Une vie en suspens et le poids des souvenirs
Les Rohingyas ont fui des attaques militaires, des persécutions et des violences sexuelles au Myanmar et vivent maintenant dans des camps décrits comme des « prisons à ciel ouvert », clôturés et surveillés par des gardes. Beaucoup ont perdu des proches, leur maison et même le droit légal d’appartenir à un pays. Des études menées dans les camps rapportent des niveaux élevés de stress post‑traumatique, de dépression, d’anxiété et d’insomnie. Les services de santé mentale conventionnels sont rares et souvent perçus comme étrangers — ancrés dans des langues et des conceptions de la maladie peu familières. Dans ce contexte, la crainte d’une nouvelle violence, le stress quotidien de la pauvreté et la douleur du souvenir du foyer se conjuguent pour rendre la récupération émotionnelle extrêmement difficile.

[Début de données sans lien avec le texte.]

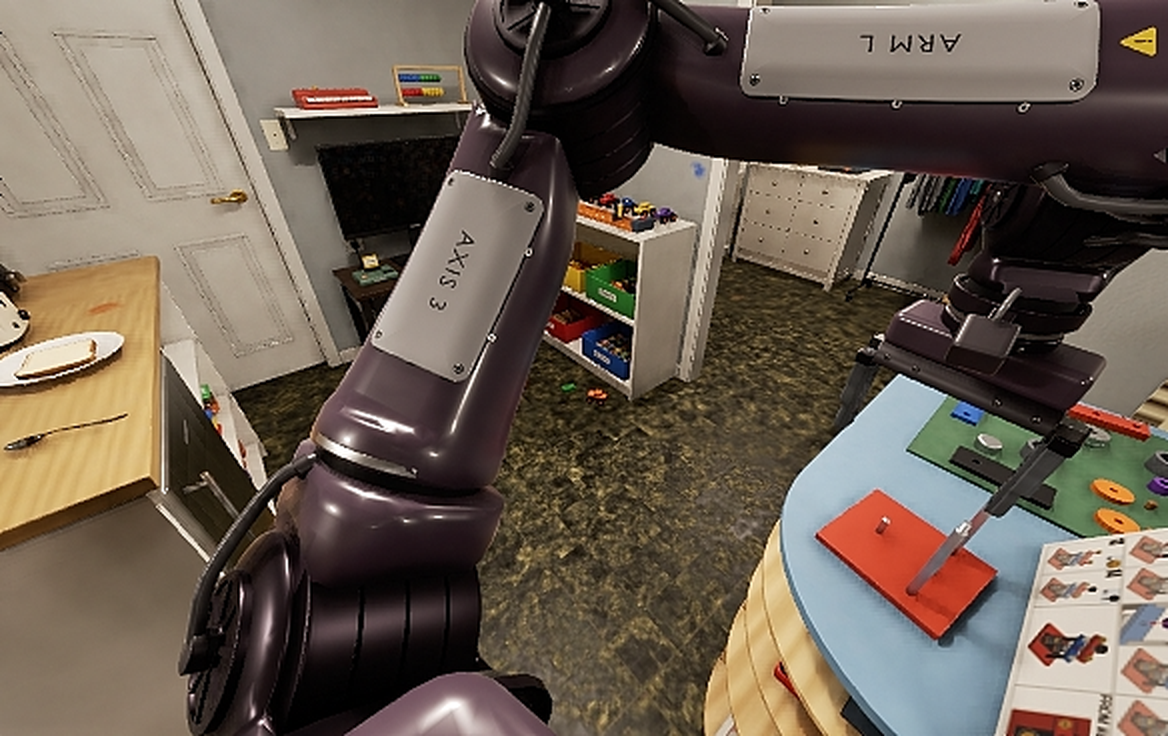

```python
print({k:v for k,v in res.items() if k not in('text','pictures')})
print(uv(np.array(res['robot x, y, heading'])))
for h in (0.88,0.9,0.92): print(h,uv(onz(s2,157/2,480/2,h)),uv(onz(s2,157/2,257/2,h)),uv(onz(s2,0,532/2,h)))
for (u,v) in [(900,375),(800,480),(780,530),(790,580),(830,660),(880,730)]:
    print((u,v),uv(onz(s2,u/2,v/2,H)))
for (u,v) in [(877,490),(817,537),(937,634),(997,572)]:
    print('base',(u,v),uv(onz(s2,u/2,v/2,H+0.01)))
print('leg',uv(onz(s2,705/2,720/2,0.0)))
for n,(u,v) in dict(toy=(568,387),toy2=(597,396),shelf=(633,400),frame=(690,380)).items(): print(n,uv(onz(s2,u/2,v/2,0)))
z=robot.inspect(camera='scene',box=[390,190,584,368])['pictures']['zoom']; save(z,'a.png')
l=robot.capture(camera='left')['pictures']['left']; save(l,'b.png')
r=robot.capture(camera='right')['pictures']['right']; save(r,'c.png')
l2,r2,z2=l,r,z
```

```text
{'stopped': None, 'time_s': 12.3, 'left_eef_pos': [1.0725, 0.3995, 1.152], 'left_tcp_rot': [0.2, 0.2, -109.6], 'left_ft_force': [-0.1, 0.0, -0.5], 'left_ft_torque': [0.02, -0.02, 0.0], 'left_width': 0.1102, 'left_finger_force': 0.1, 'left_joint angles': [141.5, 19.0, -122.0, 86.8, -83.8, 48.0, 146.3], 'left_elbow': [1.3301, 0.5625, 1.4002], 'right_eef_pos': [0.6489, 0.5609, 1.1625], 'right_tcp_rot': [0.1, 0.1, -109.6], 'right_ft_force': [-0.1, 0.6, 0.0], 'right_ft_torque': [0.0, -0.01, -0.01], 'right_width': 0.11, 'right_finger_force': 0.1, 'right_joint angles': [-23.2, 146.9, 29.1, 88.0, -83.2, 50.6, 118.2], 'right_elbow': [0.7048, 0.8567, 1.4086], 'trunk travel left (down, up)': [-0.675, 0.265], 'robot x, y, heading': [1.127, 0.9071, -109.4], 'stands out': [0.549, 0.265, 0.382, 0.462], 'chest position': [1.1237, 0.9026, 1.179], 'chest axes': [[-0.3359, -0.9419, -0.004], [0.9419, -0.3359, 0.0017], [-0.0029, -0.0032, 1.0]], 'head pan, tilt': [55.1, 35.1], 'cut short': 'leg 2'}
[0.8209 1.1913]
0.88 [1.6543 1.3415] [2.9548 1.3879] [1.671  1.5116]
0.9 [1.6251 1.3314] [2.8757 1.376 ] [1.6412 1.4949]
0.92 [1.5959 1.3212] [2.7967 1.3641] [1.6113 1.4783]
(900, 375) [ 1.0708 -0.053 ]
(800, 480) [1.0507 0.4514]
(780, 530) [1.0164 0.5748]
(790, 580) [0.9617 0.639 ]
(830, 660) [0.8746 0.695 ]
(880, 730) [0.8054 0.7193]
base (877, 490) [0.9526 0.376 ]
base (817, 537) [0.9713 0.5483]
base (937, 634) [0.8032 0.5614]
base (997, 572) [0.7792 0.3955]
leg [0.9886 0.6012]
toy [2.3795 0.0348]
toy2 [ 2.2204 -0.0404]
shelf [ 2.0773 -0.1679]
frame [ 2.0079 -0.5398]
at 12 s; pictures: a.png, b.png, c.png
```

L’art comme un espace de guérison différent
S’appuyant sur des recherches en art‑thérapie et en études du trauma, les auteurs expliquent que l’activité créative peut offrir une manière plus sûre d’aborder des expériences douloureuses que la seule parole directe. Créer ou vivre l’art peut faire remonter des sentiments enfouis, mais ce processus se fait par les images, le mouvement, le son et le toucher. Ce n’est pas toujours agréable — l’art peut éveiller le deuil, la colère et la nostalgie autant que l’apaisement — mais il peut aider les gens à donner un sens à leurs expériences et à se sentir moins engourdis ou impuissants. Pour des réfugiés ayant perdu à la fois leur foyer et leur statut, l’acte de création peut aussi reconstruire un sentiment de valeur et contribuer à préserver l’identité culturelle, transformant chants, récits et motifs en une sorte de patrie portable.
Une maison de souvenirs pour un peuple sans maison
Une des études de cas présente le Centre de Mémoire Culturelle Rohingya, créé par l’Organisation internationale pour les migrations avec des artisans rohingyas. Le bâtiment lui‑même est conçu pour évoquer le foyer : il est ouvert à la communauté, utilise des matériaux comme le bambou, la terre et le bois qui font écho aux maisons de village au Myanmar, et comprend une cour ludique pour les enfants. Un élément clé est les « Fenêtres de la Mémoire », un mur construit à partir de fenêtres en bois sculptées dans les styles que les gens se souviennent de leurs maisons perdues. Les visiteurs peuvent regarder et passer la main à travers ces ouvertures, transformant le mur en lien physique entre la vie actuelle dans le camp et les villages mémorisés. Les ateliers du centre rassemblent sculpteurs, tisserands, potiers, musiciens et conteurs, les considérant non comme des victimes passives mais comme des porteurs de savoirs qui façonnent la manière dont leur culture est enregistrée et transmise à la génération suivante.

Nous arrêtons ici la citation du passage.